David Mignot compare cette stratégie à celle de la Turquie ou de la Corée du Sud, devenues de grands exportateurs de contenus audiovisuels. Selon lui, la taille du marché africain pourrait permettre à terme l’émergence de productions capables de rayonner à l’échelle mondiale.

Des productions adaptées aux marchés locaux
Le patron de Canal+ Afrique assure que les contenus locaux peuvent devenir rentables grâce à des coûts de production adaptés aux réalités économiques de chaque pays. Canal+ mise également sur la formation des talents locaux grâce à Canal+ University et à la Talent Factory de Multichoice. Plusieurs milliers de professionnels auraient déjà été formés aux métiers de la production audiovisuelle.
Football, sport et diversification des contenus
Le football reste un pilier majeur de l’offre de Canal+, notamment grâce à la Ligue des champions et aux grandes compétitions internationales. Mais David Mignot insiste sur la nécessité de ne pas dépendre uniquement des droits sportifs. Le groupe cherche à diversifier ses contenus avec des séries, des documentaires, des programmes jeunesse ou encore du basket africain et les sports de combat.
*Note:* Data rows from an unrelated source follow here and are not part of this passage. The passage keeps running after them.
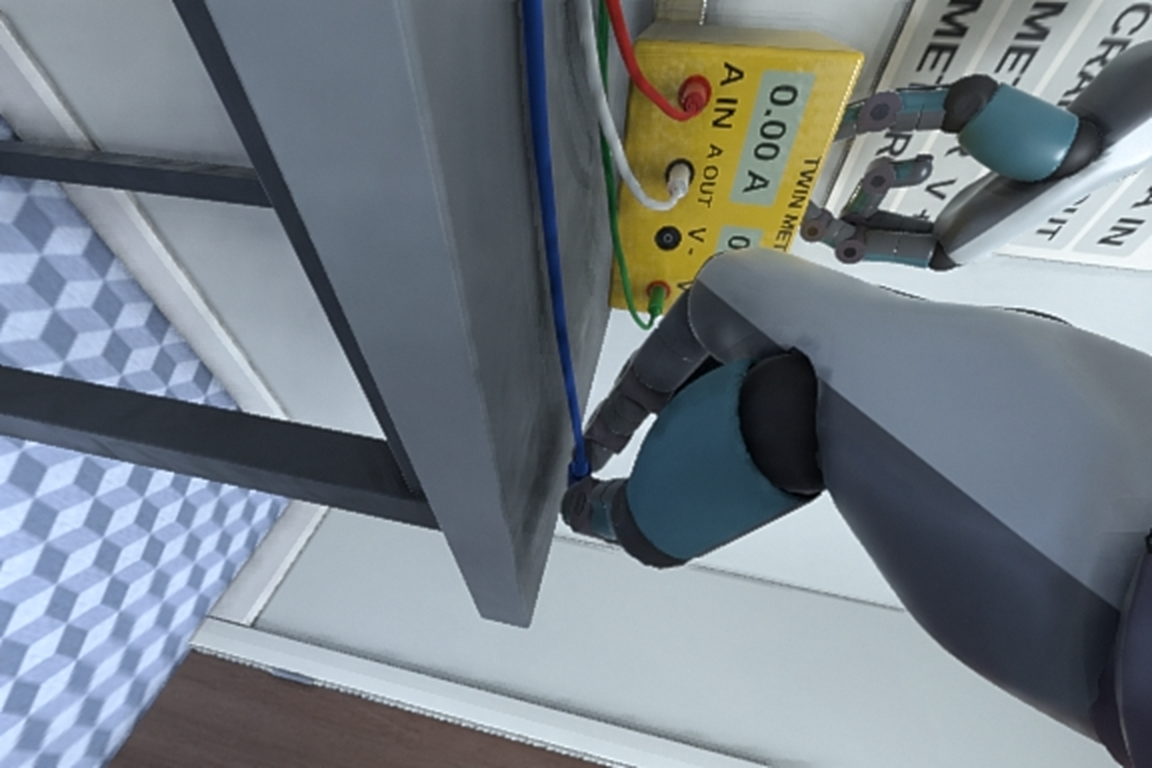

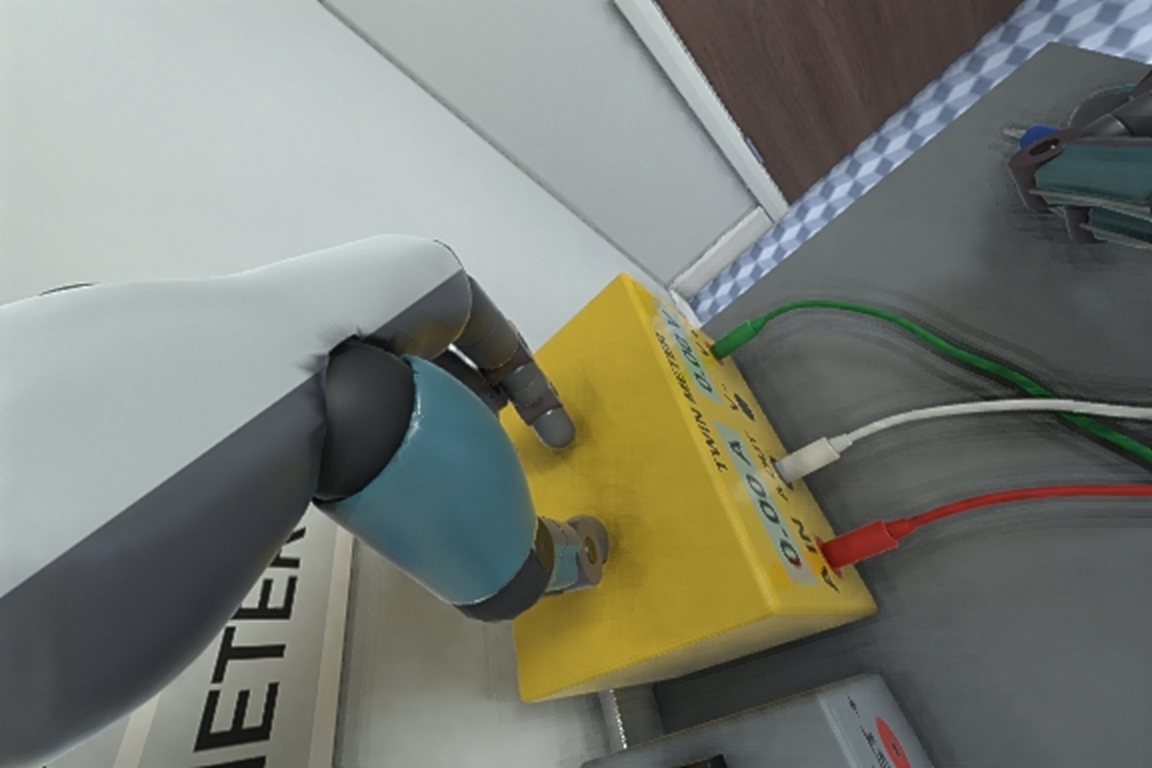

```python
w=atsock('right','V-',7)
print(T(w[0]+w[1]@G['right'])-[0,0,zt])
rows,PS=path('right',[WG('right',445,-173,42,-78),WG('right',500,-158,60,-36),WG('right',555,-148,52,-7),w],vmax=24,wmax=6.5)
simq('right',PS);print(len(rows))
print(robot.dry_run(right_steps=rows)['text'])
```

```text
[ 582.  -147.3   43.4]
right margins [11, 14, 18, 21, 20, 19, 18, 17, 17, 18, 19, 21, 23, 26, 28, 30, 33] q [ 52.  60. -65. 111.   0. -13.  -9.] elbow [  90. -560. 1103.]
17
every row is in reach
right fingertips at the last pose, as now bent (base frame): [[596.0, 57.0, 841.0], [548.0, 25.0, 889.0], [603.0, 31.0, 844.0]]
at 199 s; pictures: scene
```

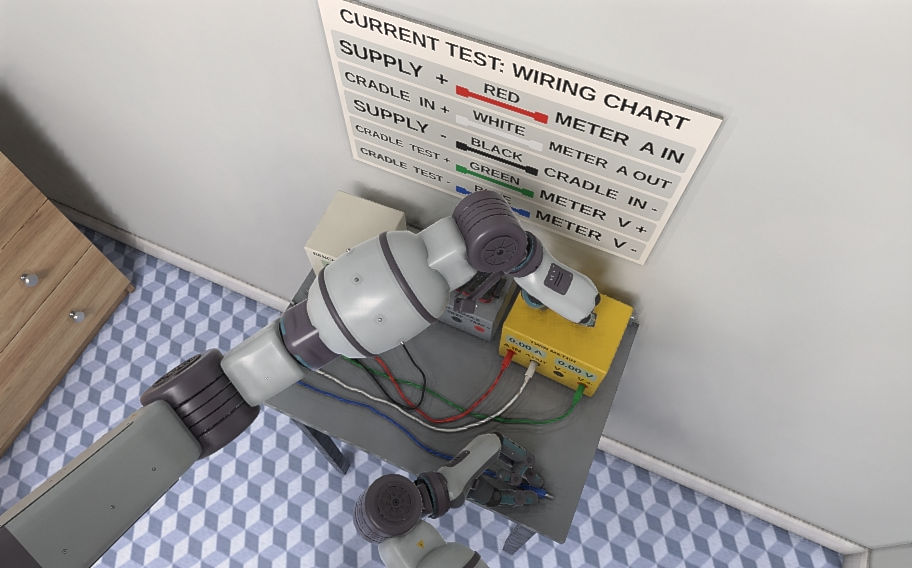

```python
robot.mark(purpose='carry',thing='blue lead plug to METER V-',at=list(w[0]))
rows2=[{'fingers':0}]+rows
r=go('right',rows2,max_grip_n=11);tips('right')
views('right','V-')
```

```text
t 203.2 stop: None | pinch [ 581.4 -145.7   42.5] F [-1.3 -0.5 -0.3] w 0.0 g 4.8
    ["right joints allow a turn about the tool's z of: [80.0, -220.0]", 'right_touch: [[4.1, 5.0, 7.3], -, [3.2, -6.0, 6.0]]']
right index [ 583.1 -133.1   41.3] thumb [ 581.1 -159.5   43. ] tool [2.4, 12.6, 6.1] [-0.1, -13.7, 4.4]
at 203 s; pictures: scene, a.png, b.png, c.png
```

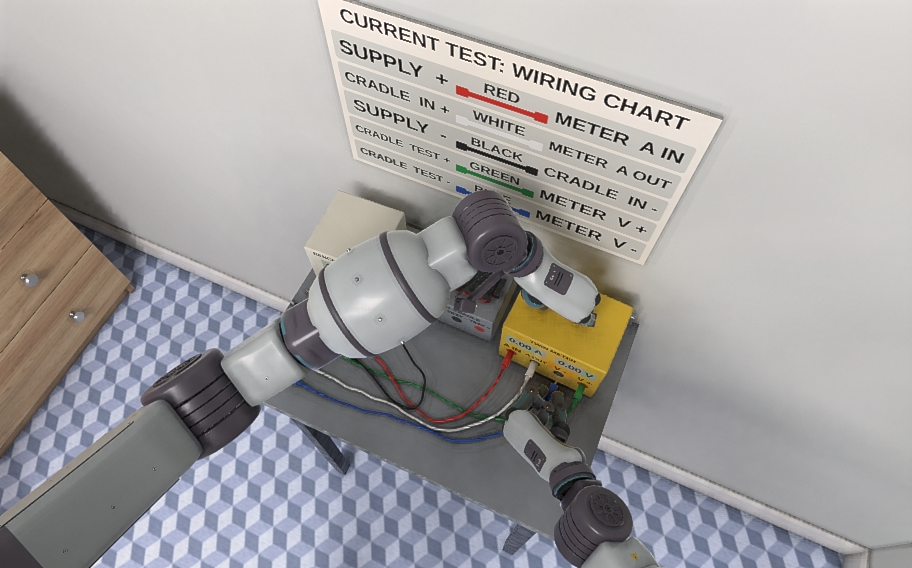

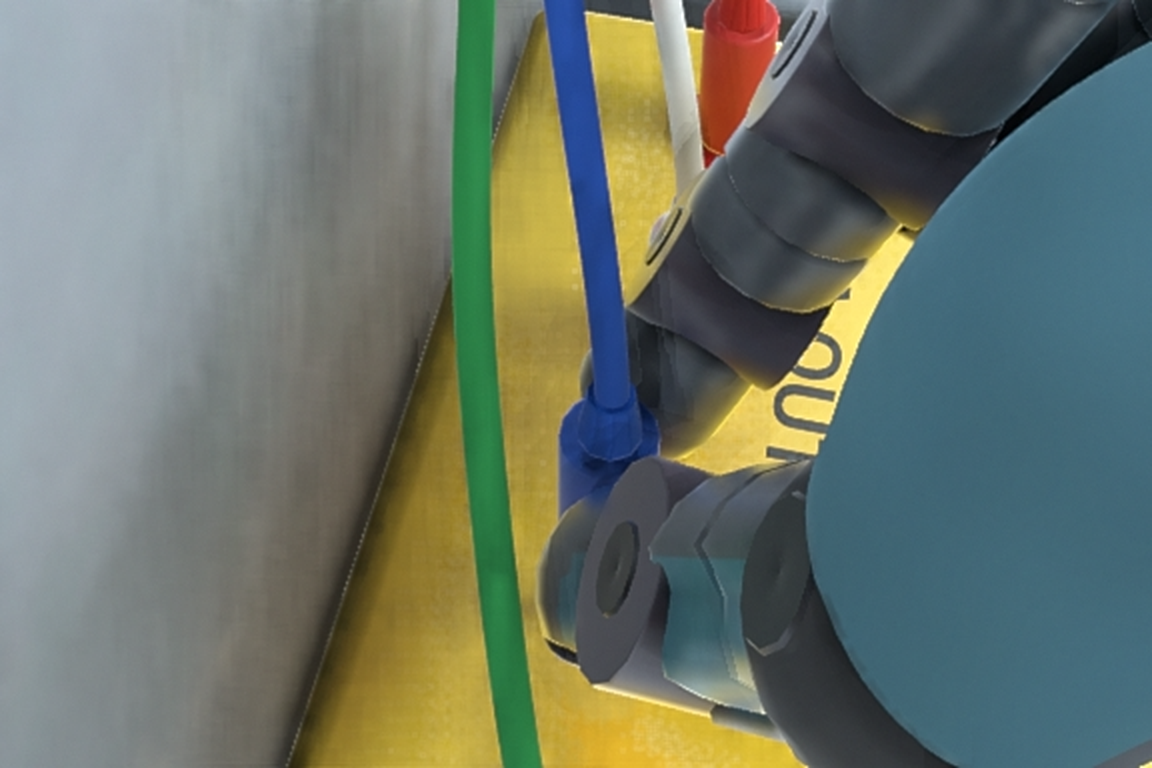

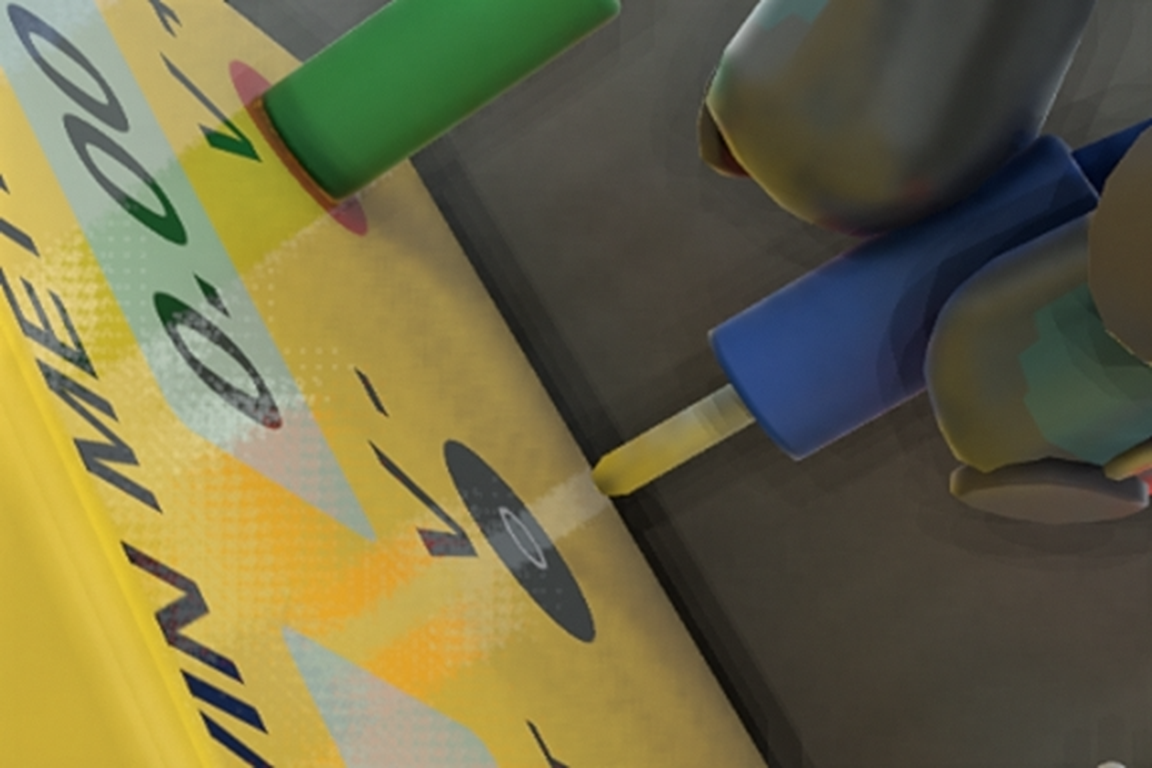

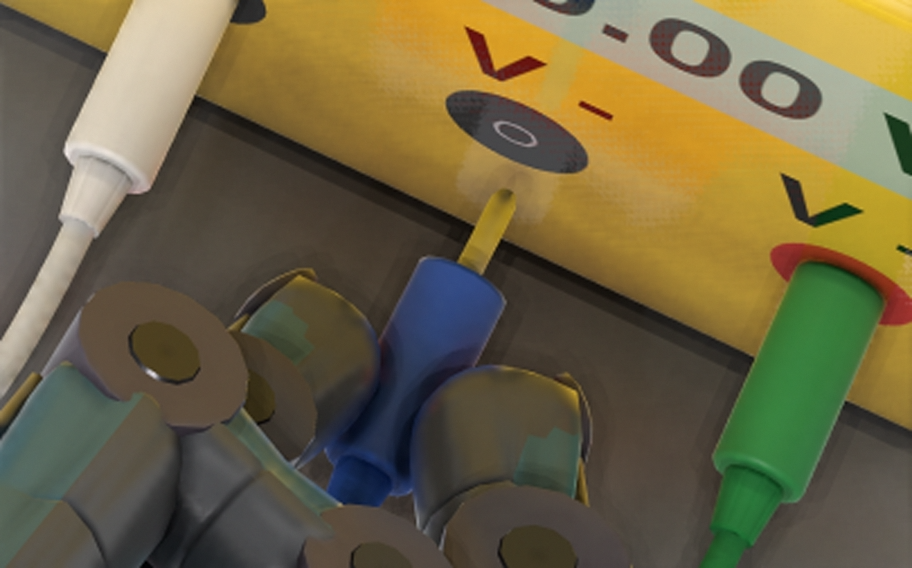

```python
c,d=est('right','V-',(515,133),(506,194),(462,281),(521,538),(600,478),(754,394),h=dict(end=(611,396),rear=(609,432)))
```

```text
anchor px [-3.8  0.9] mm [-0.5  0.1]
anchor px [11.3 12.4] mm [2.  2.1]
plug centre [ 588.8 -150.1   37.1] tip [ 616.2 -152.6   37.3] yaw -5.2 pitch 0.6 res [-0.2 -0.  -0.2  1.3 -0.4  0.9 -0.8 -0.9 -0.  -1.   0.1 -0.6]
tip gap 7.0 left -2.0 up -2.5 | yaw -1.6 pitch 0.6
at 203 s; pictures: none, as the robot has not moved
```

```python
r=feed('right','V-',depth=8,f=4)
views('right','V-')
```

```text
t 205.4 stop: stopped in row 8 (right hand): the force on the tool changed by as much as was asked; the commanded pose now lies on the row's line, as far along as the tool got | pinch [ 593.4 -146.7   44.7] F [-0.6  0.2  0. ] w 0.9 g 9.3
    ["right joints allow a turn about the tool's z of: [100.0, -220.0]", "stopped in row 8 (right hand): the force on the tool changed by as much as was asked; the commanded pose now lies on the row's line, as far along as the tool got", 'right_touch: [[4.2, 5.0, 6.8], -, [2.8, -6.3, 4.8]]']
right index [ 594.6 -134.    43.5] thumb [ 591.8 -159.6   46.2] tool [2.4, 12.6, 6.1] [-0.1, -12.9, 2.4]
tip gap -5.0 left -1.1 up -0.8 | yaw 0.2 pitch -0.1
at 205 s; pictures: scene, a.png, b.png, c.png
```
Selon lui, la force de Canal+ repose avant tout sur sa capacité à agréger des contenus variés destinés à l’ensemble des membres d’un foyer.

Une stratégie tournée vers les nouveaux usages
Face à l’explosion du smartphone et des plateformes numériques, Canal+ veut adapter ses formats et ses outils de diffusion. David Mignot estime que le métier du groupe consiste désormais à occuper le temps libre des consommateurs, quel que soit l’écran utilisé. Le dirigeant reconnaît la montée en puissance de YouTube, TikTok ou Instagram, mais considère que les grands contenus premium conservent une place essentielle dans les usages audiovisuels.
Canal+ veut devenir un acteur africain de référence
Présent dans l’ensemble des pays d’Afrique subsaharienne, Canal+ revendique plus de 35 000 points de vente et des centaines de chaînes africaines diffusées sur ses bouquets. David Mignot affirme que le groupe est aujourd’hui perçu comme un acteur profondément africain malgré ses origines françaises. Le patron de Canal+ Afrique insiste enfin sur l’idée d’une « Afrique terre de croissance », devenue selon lui un axe stratégique majeur pour le groupe depuis plusieurs années.